Showing posts with label US the biggest market for Chinese goods. Show all posts
Showing posts with label US the biggest market for Chinese goods. Show all posts

Thursday, 7 May 2026

Significance of Upcoming Trump-Xi Summit

Since former US President Richard Nixon landed in Beijing in 1972 and redefined US-China relations, no countries have done as well as these two. Since then the US has generated more than US$23 trillion in additional GDP, while China lifted 800 million people out of extreme poverty, accounting for three-quarters of all global poverty reduction in the period. 

In 1990, China accounted for just 1.6% of global GDP; today it accounts for nearly 18%, meaning the two together now represent 44% of the world economy, up from 28% when globalization began in earnest.

A dollar invested in the S&P 500 the year Nixon landed in Beijing is worth over US$270 today. China, which had negligible industrial capacity in 1972, now produces more manufactured goods than the next nine countries combined.

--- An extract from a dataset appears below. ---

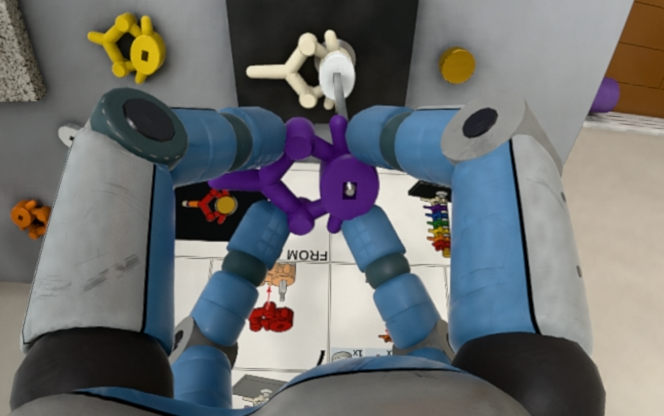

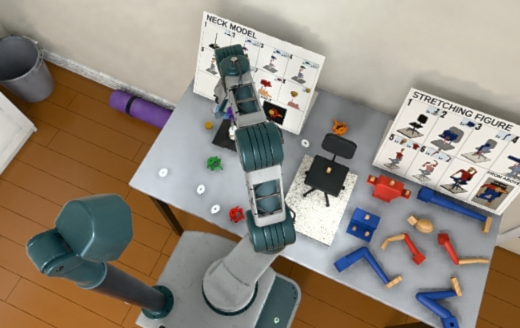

This is not to say that the fruits of globalization were enjoyed equally within either economy. The CCP’s cultural genocide of the Uighurs and the slow-motion death of the US industrial heartland are the receipts: ruthless consolidation in China, hollowed-out communities, and rising inequality in America. But this was the deal both sides made.

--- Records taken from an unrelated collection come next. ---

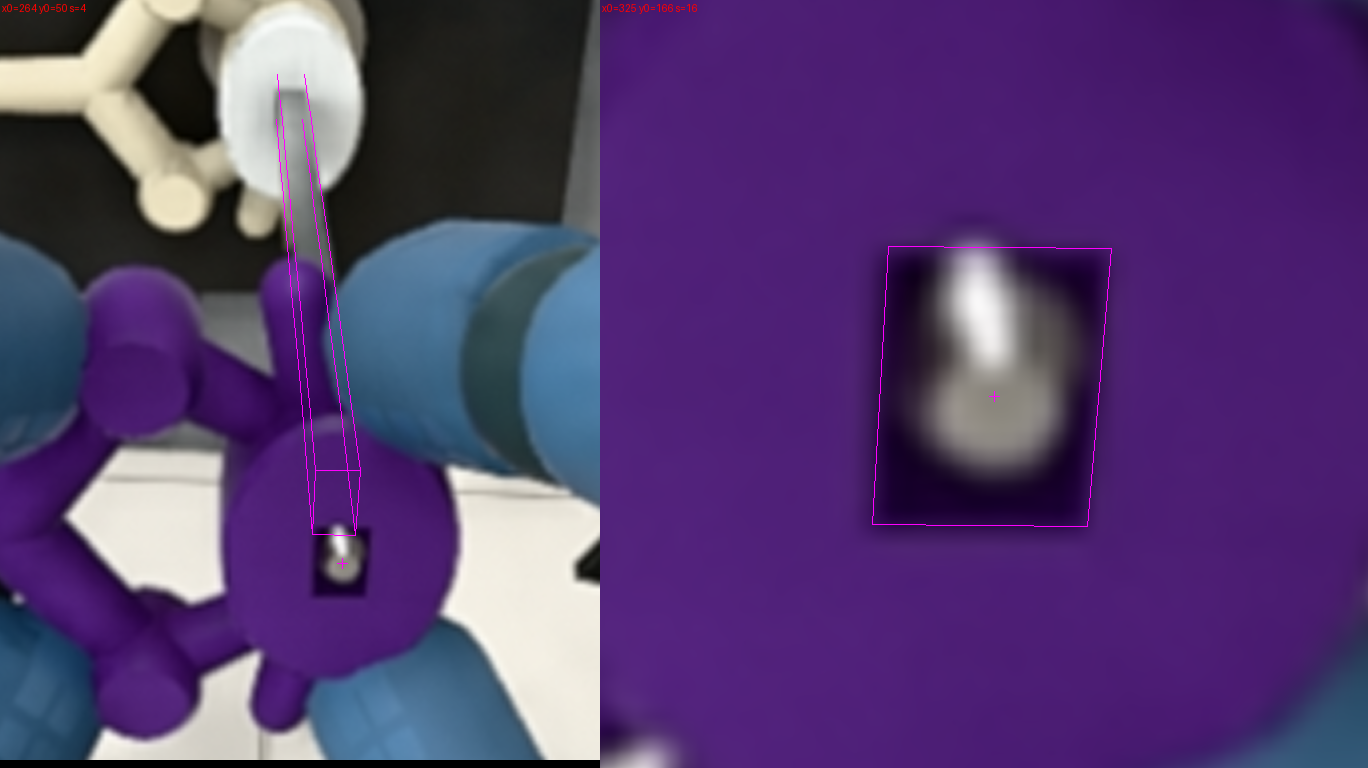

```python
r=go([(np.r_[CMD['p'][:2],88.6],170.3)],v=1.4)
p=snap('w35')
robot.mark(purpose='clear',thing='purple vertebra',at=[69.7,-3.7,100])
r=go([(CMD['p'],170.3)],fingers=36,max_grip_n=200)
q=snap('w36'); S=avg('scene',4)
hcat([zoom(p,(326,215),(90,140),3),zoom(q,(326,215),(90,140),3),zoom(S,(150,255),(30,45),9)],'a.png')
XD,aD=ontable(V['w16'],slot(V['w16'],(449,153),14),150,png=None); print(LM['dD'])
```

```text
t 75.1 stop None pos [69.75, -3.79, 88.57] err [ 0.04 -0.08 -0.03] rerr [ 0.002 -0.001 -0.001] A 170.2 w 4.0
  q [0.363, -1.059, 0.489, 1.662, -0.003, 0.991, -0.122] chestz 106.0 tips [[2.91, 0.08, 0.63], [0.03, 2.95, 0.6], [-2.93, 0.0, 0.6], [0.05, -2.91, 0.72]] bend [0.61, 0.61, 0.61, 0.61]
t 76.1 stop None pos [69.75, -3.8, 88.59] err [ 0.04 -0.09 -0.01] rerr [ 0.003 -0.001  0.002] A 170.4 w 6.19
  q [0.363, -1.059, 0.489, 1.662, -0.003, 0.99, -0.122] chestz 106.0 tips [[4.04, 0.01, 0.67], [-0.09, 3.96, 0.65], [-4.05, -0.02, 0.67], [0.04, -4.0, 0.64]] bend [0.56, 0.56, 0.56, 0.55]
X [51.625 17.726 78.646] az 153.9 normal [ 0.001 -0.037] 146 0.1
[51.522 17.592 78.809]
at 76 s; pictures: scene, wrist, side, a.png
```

The US told itself fairy tales about economic liberalization leading to a more democratic China; in fact, both populations simply got significantly richer than the rest of the world. And to quote the bard, therein lies the rub—in a US-China trade war, neither can win against the other. 

Victory in a US-China trade war is a competition about who can lose the least. The true winners are the countries that can stay out of the trade war, a difficult feat in a global economy so dominated by Washington and Beijing.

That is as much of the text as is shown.